Histoires de publics




 

Avez-vous un souvenir intimement lié à un artiste, un groupe découvert aux Trans que vous souhaiteriez partager? Nous vous invitons à raconter ce souvenir mémorable pour vous en suivant le lien suivant: https://histoiresdepublics.typeform.com/to/RVOxCF.

Un court texte, un morceau préféré si vous le souhaitez, et nous alimenterons cet espace numérique dédié et éventuellement, si le contenu le permet, une exposition sur les Trans !

 

Nico M
Har Mar Superstar (Hall 3) – NicoM

 

ALEXIS ET HAR MAR SUPERSTAR (TRANS 2013)

 

Il y a des jeudis qui ne s’oublient pas aux Trans Musicales et ce jeudi 5 décembre 2013 se termine avec l’exubérant Har Mar Superstar. Ce nom de scène lui va si bien qu’il décide au bout de quelques morceaux de faire tomber son poncho doré et autres vêtements superflus. La température monte. C’est au rythme d’un groove déchainé et collé à la barrière de sécurité qu’avec mon pote d’enfance nous prenons une claque musicale incroyable. Si les paroles de « Prisoner » résonnent encore c’est surtout son « poirier » chanté qui m’émerveille encore, 5 ans après. Ainsi que son irréductible penchant pour s’aventurer dans le public. Nous avons donc passé une bonne partie notre temps avec ce show man, à le porter, à le tenir. Je crois qu’après tout ce temps, nous sentons encore la sueur couler sur nos visages sans savoir si c’est la nôtre ou celle d’Har Mar.

 

London Grammar (Hall 4) – Nicolas Joubard

 

ELISE ET LONDON GRAMMAR (TRANS 2013)

 

Chaque année, nous fêtons notre anniversaire de mariage aux Trans, nous étant mariés un 6 décembre. En 2013, nous avons fêté nos 10 ans. Ces Trans ont été particulièrement belles, et je garde un souvenir impérissable du concert de London Grammar que nous découvrions.
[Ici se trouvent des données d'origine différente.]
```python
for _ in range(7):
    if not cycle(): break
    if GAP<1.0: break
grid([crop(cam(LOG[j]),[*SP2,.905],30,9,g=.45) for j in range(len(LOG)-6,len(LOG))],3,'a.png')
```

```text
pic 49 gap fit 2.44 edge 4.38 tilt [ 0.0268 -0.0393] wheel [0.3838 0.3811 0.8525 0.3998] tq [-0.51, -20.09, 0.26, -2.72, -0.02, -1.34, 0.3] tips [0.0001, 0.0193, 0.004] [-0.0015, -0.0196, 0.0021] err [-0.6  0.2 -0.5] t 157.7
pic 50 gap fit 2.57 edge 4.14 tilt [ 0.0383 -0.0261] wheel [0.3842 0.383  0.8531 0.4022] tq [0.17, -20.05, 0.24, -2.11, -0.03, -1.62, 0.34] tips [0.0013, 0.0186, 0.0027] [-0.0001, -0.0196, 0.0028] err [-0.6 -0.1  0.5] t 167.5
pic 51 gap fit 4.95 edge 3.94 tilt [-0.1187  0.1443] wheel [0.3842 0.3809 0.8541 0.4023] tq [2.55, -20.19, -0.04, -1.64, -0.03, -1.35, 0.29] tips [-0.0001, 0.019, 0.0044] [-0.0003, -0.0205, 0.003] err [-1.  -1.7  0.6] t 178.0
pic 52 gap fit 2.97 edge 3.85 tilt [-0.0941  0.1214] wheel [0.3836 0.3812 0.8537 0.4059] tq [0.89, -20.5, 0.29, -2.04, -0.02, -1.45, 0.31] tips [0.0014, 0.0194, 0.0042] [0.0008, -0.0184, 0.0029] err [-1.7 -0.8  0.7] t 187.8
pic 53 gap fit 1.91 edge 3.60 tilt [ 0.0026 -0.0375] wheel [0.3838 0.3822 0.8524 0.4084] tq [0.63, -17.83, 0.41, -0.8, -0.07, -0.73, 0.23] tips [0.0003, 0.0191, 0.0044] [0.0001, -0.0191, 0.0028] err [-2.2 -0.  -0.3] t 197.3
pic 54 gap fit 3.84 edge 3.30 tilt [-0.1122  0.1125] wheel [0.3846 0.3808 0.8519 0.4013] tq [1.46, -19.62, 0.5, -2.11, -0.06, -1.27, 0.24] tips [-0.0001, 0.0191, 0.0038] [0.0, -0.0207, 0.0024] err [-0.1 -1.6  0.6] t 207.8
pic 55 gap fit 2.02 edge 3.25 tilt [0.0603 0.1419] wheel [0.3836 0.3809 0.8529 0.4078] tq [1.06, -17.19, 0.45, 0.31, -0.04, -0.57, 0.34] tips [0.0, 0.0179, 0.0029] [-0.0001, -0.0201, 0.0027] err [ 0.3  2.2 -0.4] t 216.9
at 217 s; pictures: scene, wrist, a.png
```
C’était juste merveilleusement romantique…

 

MV Bill (Hall 9) – Nicolas Joubard

 

PAUL ET MV BILL (TRANS 2005)

 

Parce que ce fût mon premier concert de mes premières Trans et qu’on oublie jamais sa première fois.

 

Husky Loops (Ubu) – © Marion Bornaz

 

LUCIE ET HUSKY LOOPS (TRANS 2017)

 

Mercredi à l’Ubu : ouverture des Trans 2017. Survoltée, excitée, fière, déjà sans sommeil depuis plus de 3 jours, des bouchons enfoncés très loin dans mes oreilles (et pour cause le groupe joue extrêmement fort). Je me souviens être placée au meilleur endroit dans la salle : sur la troisième marche, face à la scène quand le groupe entame LA chanson que j’attendais de tout le festival : Girl Who Wants To Travel The World. Dans la fosse, mon collègue Thomas se retourne alors vers moi en me pointant du doigt et je lis sur ses lèvres « C’est TA chanson ». La fille qui part faire le tour du monde toute seule c’est moi et à ce moment précis je me projette dans le congé sabbatique qui m’attend à la fin de l’année et qui me fera rater les 40èmes Trans. Du 05 au 09 décembre 2018 je serai aux îles Fidji ou en Australie, peu importe, j’emmène Husky Loops et bien d’autres dans mes écouteurs.

 

Bon Iver (Cité) – Nicolas Joubard

 

PAT ET BON IVER (TRANS 2008)

 

La salle de la Cité, un samedi après-midi, 3 groupes, dont le 3ème (Sami Decoster) avec une campagne marketing intense pour la sortie de son 1er album. Le 1er groupe, totalement inconnu, et la très grosse claque pour tout le public de la Cité : Bon Iver jouait son 1er album, « For Emma », la classe, mélodies superbes, respect. Les 2 autres groupes à suivre ont du coup semblé quelque peu « fades » après une telle classe musicale.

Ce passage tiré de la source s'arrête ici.